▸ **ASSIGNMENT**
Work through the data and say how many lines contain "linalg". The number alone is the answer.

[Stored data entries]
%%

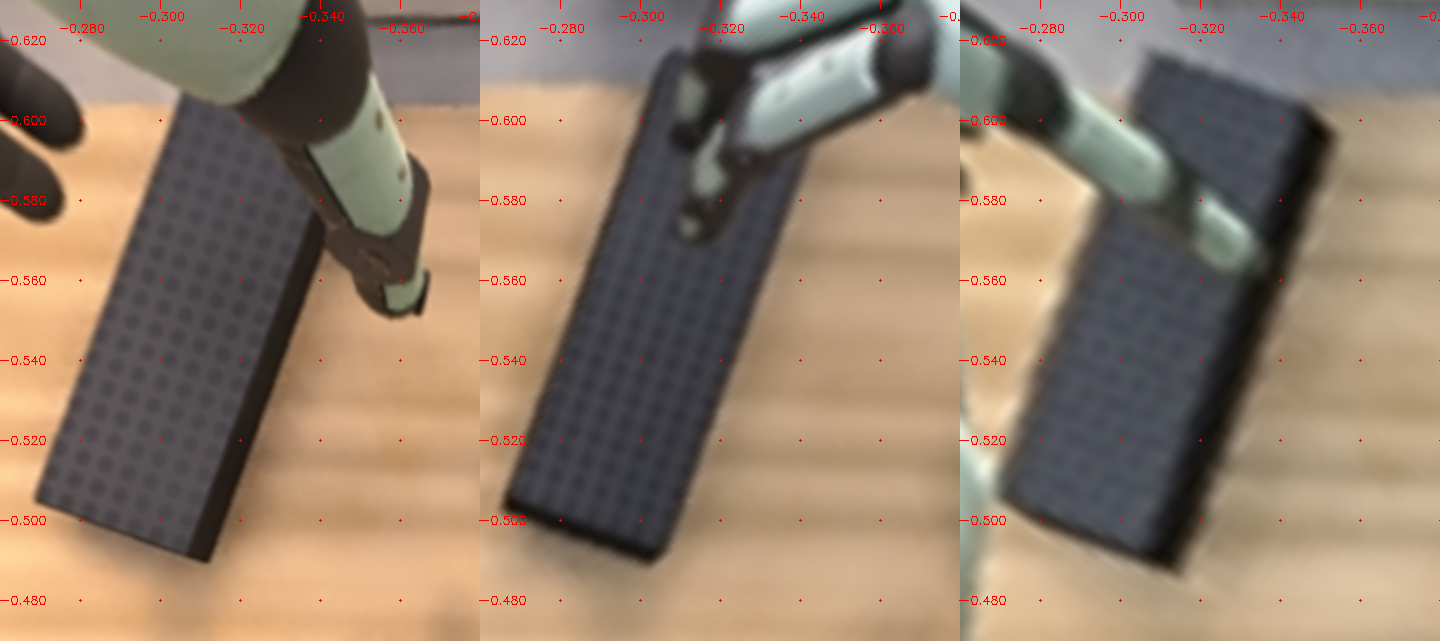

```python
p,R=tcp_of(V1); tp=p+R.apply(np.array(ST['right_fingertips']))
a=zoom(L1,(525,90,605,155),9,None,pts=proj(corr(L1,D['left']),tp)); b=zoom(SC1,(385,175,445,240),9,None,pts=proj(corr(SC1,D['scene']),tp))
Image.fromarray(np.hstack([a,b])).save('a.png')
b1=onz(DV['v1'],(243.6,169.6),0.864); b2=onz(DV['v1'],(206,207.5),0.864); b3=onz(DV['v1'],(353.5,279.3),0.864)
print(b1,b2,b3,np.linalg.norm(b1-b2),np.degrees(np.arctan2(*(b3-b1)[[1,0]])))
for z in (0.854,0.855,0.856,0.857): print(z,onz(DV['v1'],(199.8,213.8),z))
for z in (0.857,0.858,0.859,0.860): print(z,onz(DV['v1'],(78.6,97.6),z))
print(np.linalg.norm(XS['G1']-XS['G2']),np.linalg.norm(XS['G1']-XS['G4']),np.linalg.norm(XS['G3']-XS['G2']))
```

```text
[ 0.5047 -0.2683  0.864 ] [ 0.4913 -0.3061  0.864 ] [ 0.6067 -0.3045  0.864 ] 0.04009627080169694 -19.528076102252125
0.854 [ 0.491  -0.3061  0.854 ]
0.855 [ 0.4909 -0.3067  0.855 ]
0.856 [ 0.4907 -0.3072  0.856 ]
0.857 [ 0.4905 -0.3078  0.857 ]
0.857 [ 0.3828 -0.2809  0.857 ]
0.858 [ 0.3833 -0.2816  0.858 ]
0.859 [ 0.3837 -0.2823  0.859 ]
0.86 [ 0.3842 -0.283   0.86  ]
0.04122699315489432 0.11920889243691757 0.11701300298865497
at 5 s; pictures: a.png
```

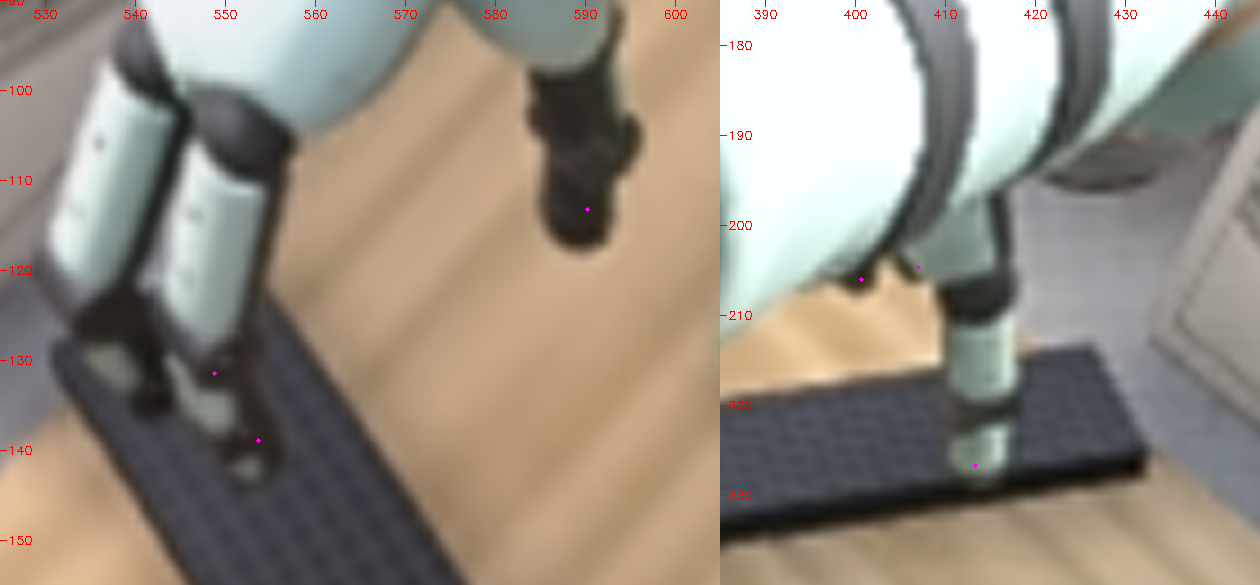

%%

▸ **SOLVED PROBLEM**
2